Adi s’assit devant son petit bureau et continua à lire les articles. Presque tous s’inspiraient du premier texte d’Horowitz, beaucoup faisaient référence à ses rapports avec Pendleton et aux circonstances brèves et tristes dans lesquelles Horowitz avait été amené à découvrir le roman perdu.

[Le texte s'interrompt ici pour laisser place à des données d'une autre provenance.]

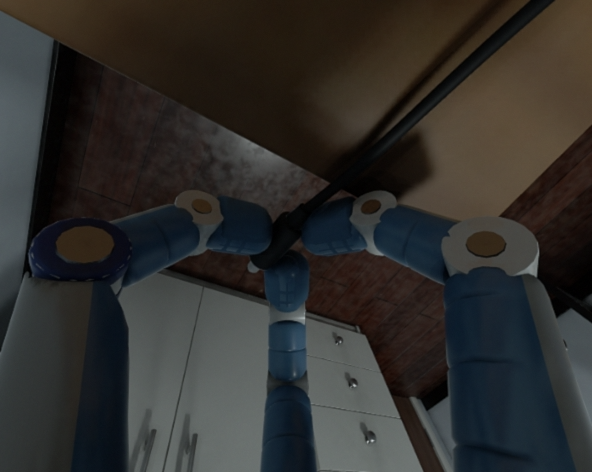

Tous semblaient reprendre l’idée principale d’Horowitz. Ils faisaient l’éloge du traitement pervers et de l’imitation « au détail près » de l’histoire biblique d’Abraham et d’Isaac. Dans une critique, Adi vit qu’Horowitz avait souligné une phrase et écrit en marge « citation possible pour édition de poche ». « Pendleton prend l’une des histoires les plus brutales et les plus mégalomaniaques de l’Ancien Testament et montre la pathologie du Tout-Puissant. »

Elle leva les yeux et se rappela les innombrables lettres de refus que Pendleton avait reçues et qu’elle avait trouvées dans une boîte au sous-sol. Il avait simplement écrit dessus : Humiliation. Comment se faisait-il que personne n’ait reconnu son génie avant qu’il ne perde la raison ?

Elle frissonna. Elle avait besoin de se faire une piqûre. Mais elle attendit, elle voulait laisser passer ce moment, et elle regarda au-dehors pour gagner du temps. La journée s’écoulait comme d’habitude, rien qui sorte de l’ordinaire. Elle refusa de penser à l’incident de l’inconnu à la bibliothèque. Elle se leva et alla vers la fenêtre.

Il n’y avait personne alentour, sauf Porterfield qui coupait du bois ; il portait une chemise de flanelle et malgré ce qu’elle savait de lui, qu’il s’était branlé en la regardant, et peut-être même à cause de cela, tout lui parut plus poignant, cela normalisait l’existence secrète de chacun.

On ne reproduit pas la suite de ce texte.